- The Washington Times - Tuesday, August 5, 2008


When high school senior Natalie Ciappa nearly died of a heroin overdose Memorial Day weekend, she promised her parents she had learned her lesson and was going clean.

She got a job, met a guy and appeared to be getting better. She even was making her curfews again.

But on the first night of summer, Natalie went to a party and never came home.

The death of Natalie Ciappa, a Plainedge High School honors student with a singing voice her mother says was too good for “American Idol,” has confirmed what police, prosecutors and federal narcotics agents say has been a growing problem on Long Island: cheap, potent heroin available for sale in school hallways, malls, parks and just about anywhere young people congregate.

It is not a problem isolated on Long Island. Though the federal Drug Enforcement Administration says heroin use has remained fairly consistent across the country in recent years, the highly addictive narcotic goes through vicious phases when it becomes the trendy drug of choice among teenagers.
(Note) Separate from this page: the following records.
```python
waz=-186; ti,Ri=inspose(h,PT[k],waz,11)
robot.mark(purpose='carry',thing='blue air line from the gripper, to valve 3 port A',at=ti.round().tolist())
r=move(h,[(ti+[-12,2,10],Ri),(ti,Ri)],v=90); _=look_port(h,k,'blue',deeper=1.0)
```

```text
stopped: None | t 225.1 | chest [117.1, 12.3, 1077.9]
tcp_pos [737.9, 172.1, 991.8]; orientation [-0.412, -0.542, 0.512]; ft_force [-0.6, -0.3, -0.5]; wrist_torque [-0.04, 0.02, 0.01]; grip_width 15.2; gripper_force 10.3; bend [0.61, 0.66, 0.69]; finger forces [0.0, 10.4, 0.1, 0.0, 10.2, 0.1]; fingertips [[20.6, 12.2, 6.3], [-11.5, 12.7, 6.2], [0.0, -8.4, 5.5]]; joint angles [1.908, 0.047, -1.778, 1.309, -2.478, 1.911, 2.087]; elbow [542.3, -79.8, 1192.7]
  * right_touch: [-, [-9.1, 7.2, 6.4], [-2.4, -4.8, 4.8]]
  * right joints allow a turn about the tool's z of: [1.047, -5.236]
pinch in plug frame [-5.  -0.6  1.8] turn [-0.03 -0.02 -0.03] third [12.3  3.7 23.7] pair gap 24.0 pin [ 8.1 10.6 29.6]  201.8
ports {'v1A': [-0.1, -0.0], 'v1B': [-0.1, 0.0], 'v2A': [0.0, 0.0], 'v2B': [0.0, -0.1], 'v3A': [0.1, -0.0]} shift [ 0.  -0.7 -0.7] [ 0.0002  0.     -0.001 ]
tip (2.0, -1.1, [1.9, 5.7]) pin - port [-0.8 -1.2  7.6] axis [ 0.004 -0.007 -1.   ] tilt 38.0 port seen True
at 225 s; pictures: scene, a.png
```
For example, suburban Dallas is among the areas that have been combating heroin use by children as young as 8 for several years, officials say.
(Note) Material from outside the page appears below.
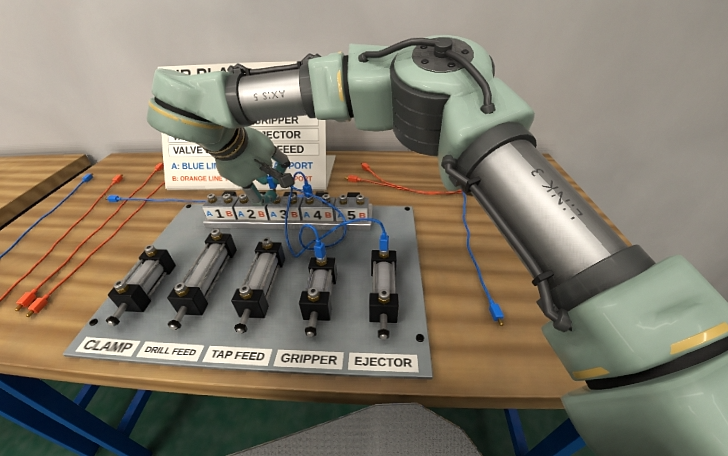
On Long Island, the scourge of the drug is exacerbated by the fact that dealers are preying on areas with heroin that costs virtually nothing. One heroin ring that included Natalie Ciappa’s ex-boyfriend was charged recently with selling the drug at the Hempstead bus terminal for as little as $5 a packet.

“Cigarettes are $6 a pack!” exclaimed Patricia Silverman, whose children all graduated from Plainedge High School. “My heart goes out to the parents. It’s just a national tragedy. This is supposed to be a beautiful community.”

Many teens using heroin snort the drug rather than inject it. “Unfortunately, because it can be snorted, kids think the stigma of being a drug addict is removed,” said John Gilbride, the DEA’s special agent in charge of the New York office. “There’s not the same stigma as when a hard-core drug user injects it.”

Lt. Peter Donohue, a veteran narcotics detective, subscribes to a “generational amnesia” theory. “The kids have been told about the detriment of using cocaine, alcohol or marijuana, but heroin was never [discussed] really; that’s something from a generation ago,” he said.